What's been accomplished

  • Reached a deal to resolve its Teamster pension dispute. Tops last month reached a key settlement with the Teamsters union and a Teamsters pension fund to resolve a major pension dispute that could have cost the company more than $180 million over a 20-year span. The deal, which still needs court approval, removes a major financial hurdle that Tops was facing and allows it to settle a bitter dispute that had dragged on for more than four years. Tops agreed to use the money earmarked for a controversial $3.6 million executive bonus plan to fund most of its contribution to a new $15 million retirement fund that is being established for the warehouse workers.

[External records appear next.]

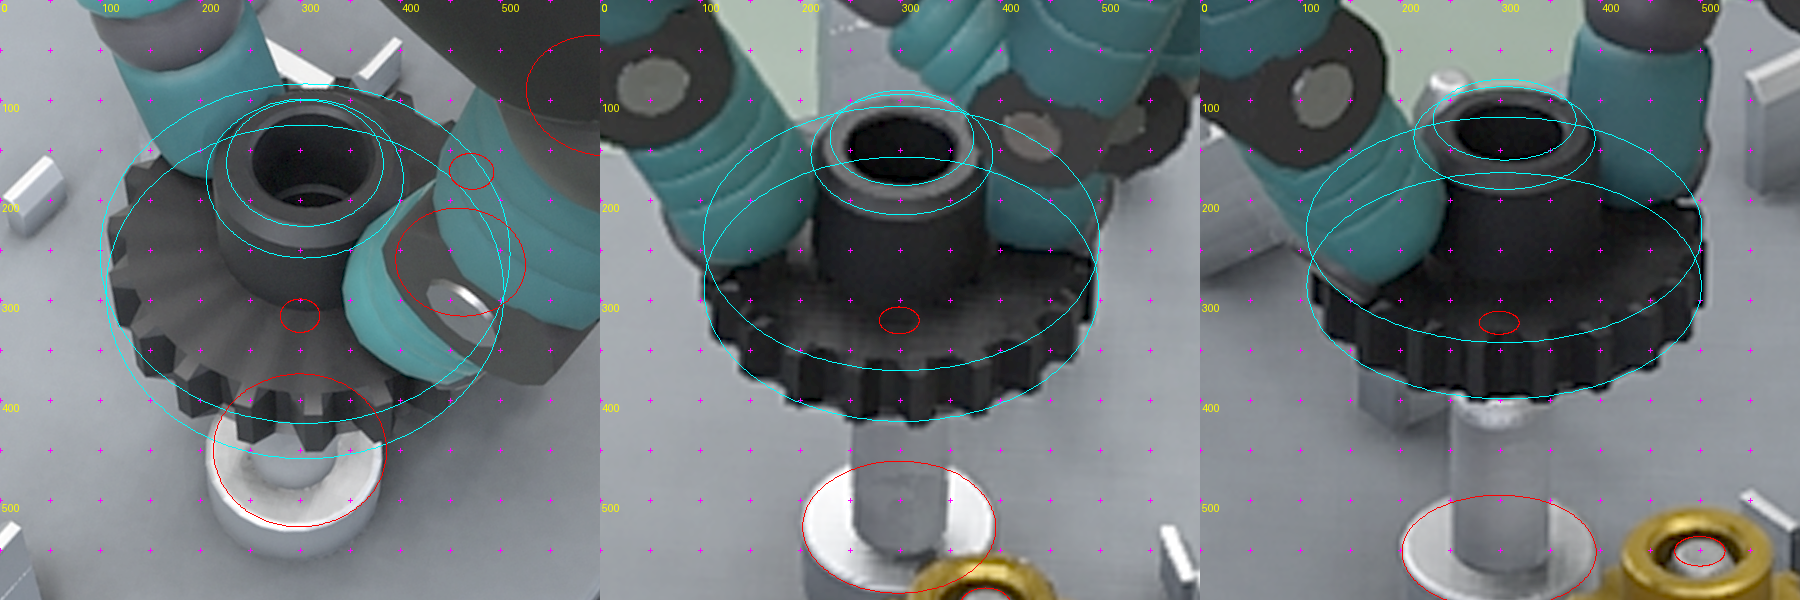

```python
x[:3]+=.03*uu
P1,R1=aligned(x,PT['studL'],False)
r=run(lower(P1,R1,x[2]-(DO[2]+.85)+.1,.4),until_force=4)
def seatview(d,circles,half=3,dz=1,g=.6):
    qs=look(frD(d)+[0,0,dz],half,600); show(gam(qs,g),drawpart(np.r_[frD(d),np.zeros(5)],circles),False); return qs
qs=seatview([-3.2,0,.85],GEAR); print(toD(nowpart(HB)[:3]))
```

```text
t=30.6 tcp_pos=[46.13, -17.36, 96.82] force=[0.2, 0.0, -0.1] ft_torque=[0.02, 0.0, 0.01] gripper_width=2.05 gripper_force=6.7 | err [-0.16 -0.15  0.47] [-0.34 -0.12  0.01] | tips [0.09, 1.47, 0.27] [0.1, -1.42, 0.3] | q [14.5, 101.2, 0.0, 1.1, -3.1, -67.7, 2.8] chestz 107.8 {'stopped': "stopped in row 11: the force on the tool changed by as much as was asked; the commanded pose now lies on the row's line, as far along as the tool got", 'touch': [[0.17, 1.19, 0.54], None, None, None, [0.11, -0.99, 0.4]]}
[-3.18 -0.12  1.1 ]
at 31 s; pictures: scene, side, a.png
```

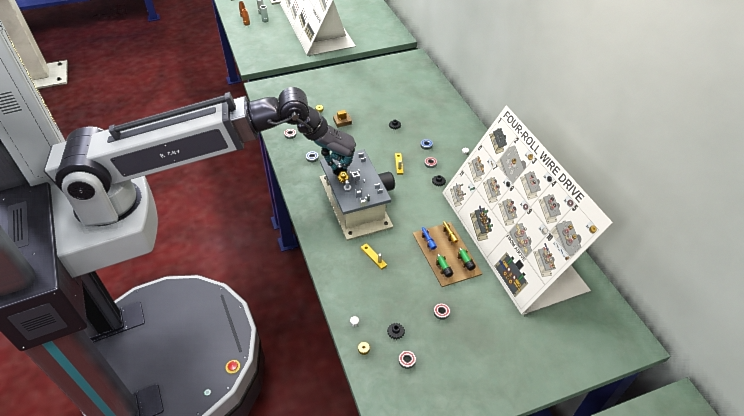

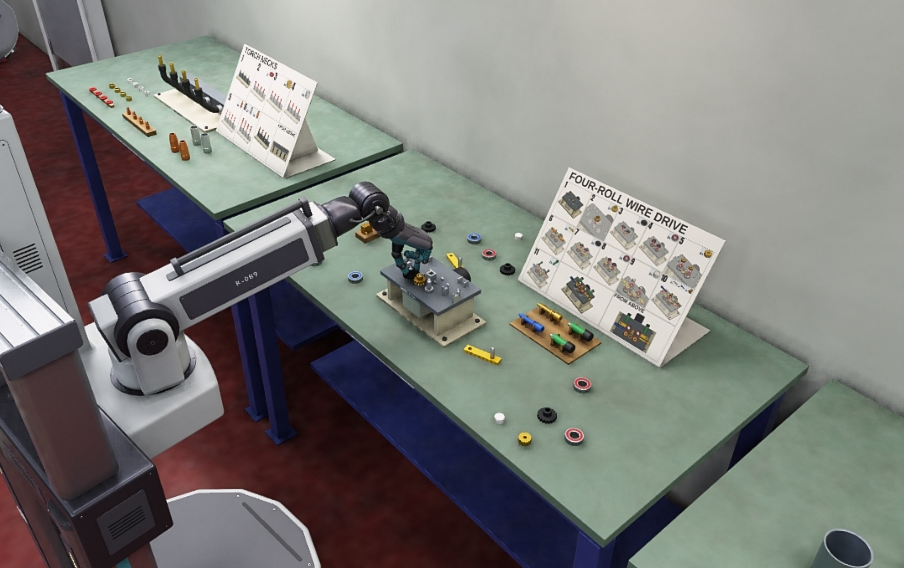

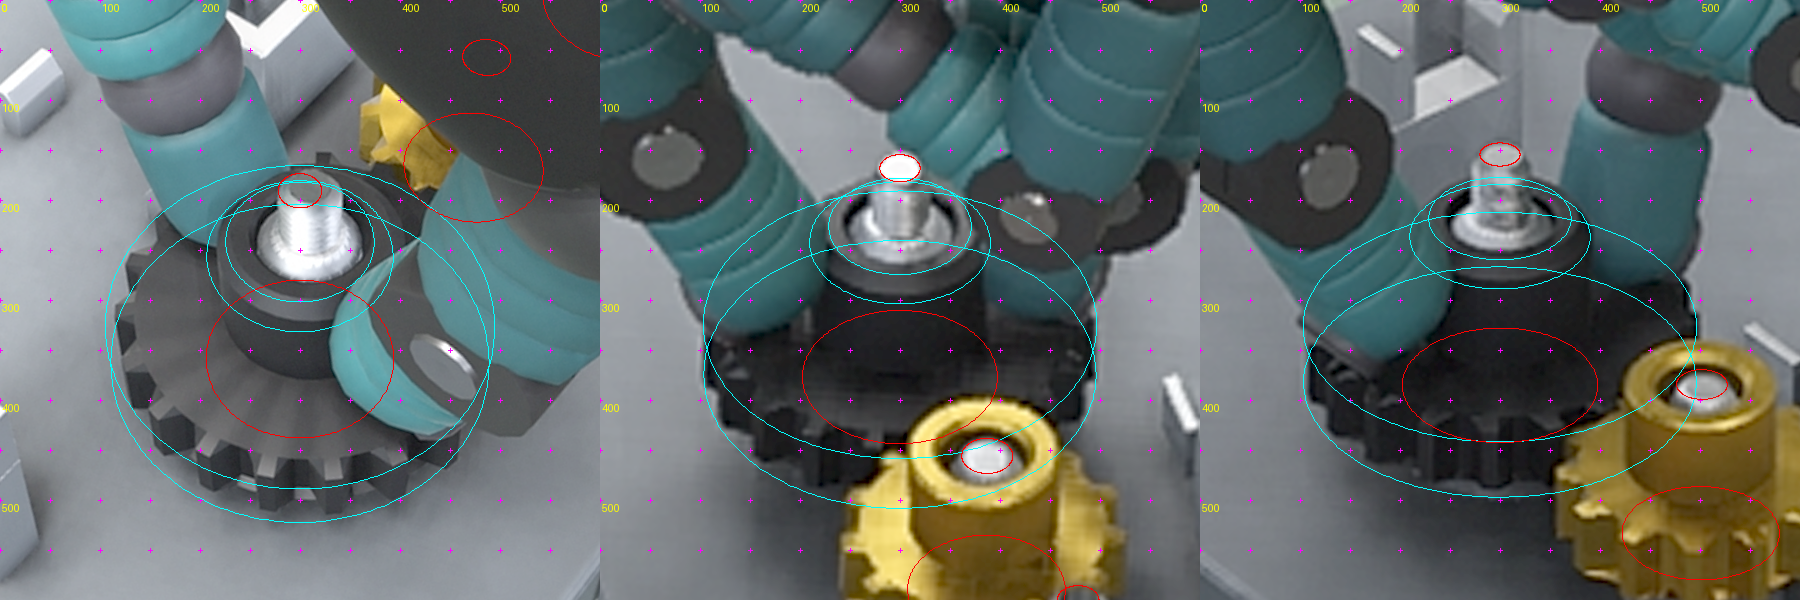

That new retirement fund will partially reimburse them for pension benefits they have not accrued since the pension dispute began in December 2013. The deal also extends the contract with Teamsters Local 264 by two years, giving workers at its warehouse 2 percent annual raises.
  • Dropped its executive bonus plan. Tops' proposal to pay bonuses of up to $1.3 million to its Chairman and CEO, Frank Curci, and smaller sums to other high-ranking executives, was a lightning rod for criticism, especially from the chain's workers and their unions. Tops dropped the executive bonus plan as part of the Teamsters pension settlement, but it still is pushing for a $3.5 million retention bonus plan that would reward 115 top managers and executives for not leaving their jobs through the end of this year. The Teamsters union agreed to drop its objection to the retention bonus plan as part of the pension settlement, but the UFCW still opposes it.